John Ballato working in a lab with a laser.

[Image above] Clemson University professor John Ballato and former graduate student Stephanie Morris (now a research scientist with Corning International) studying optical properties of a new type of optical fiber. Credit: Clemson University 

Light is a $7.5 trillion industry driven largely by demand for information transmission and storage, with an estimated contribution of $19 billion from the U.S.-based photonics industry in 2014. Light plays such a central role in how we live that the United Nations declared 2015 the International Year of Light and Light-based Technologies.

An infographic by Statistica shows that the U.N. International Year of Light coincided with a significant point in communication history.

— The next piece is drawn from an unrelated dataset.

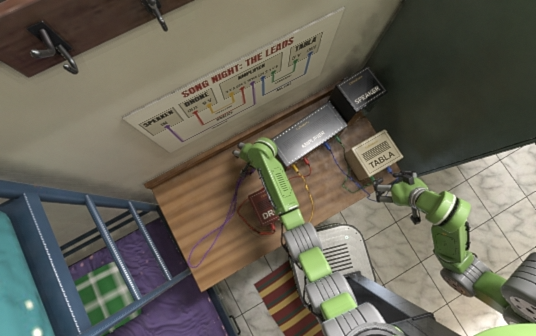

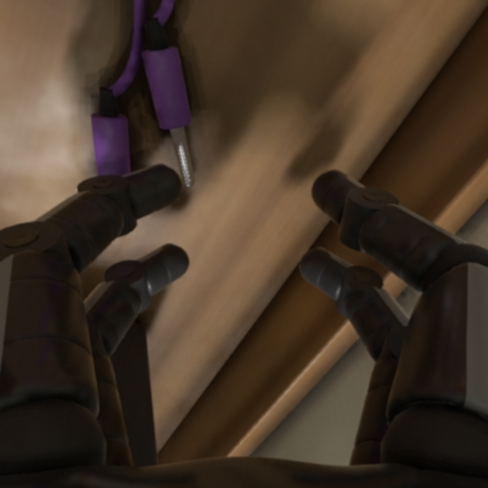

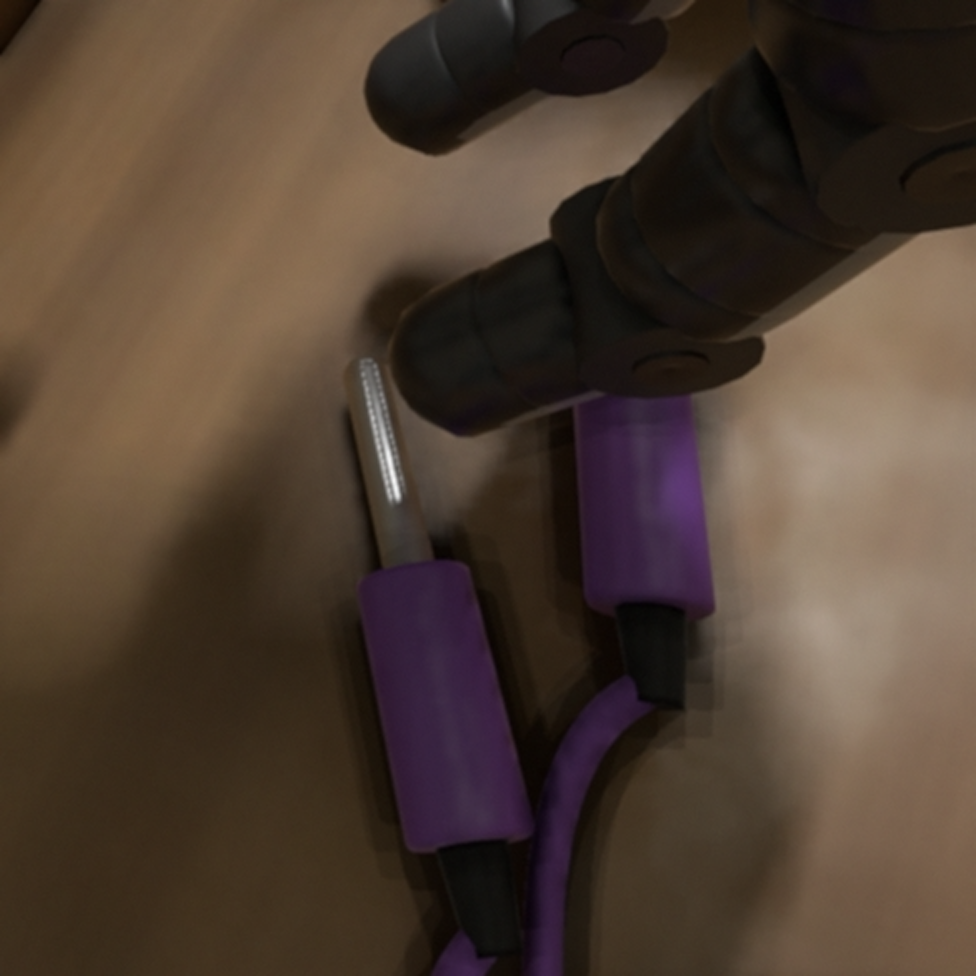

In 2015, for the first time, the number of cell-phone-only American households exceeded the number of homes with landlines. The trend of trading landlines for wireless phones shows no sign of stopping.

Infographic: Landline Phones Are a Dying Breed | Statista 

However, growing market demand for wireless service and faster transmission of more data is bumping up against the limits of the material properties of optical fibers.

“Present fiber-based communication and high energy laser systems are limited in the level of optical power that can be propagated,” says Clemson professor John Ballato in the introduction of a new paper. Limitations in power scaling—pushing more light/data through a fiber—arise from optical phenomena such as stimulated Brillouin scattering, stimulated Raman scattering, transverse mode instabilities, nonlinear refractive index, and other phenomena related to wave mixing.

This collection of “nonlinearities” creates problems for optical engineers. Thus far, optical engineers have gotten around these materials limitations by manipulating the signals or by distributing light intensity across a larger cross-section to keep intensity below the threshold that stimulates nonlinearities.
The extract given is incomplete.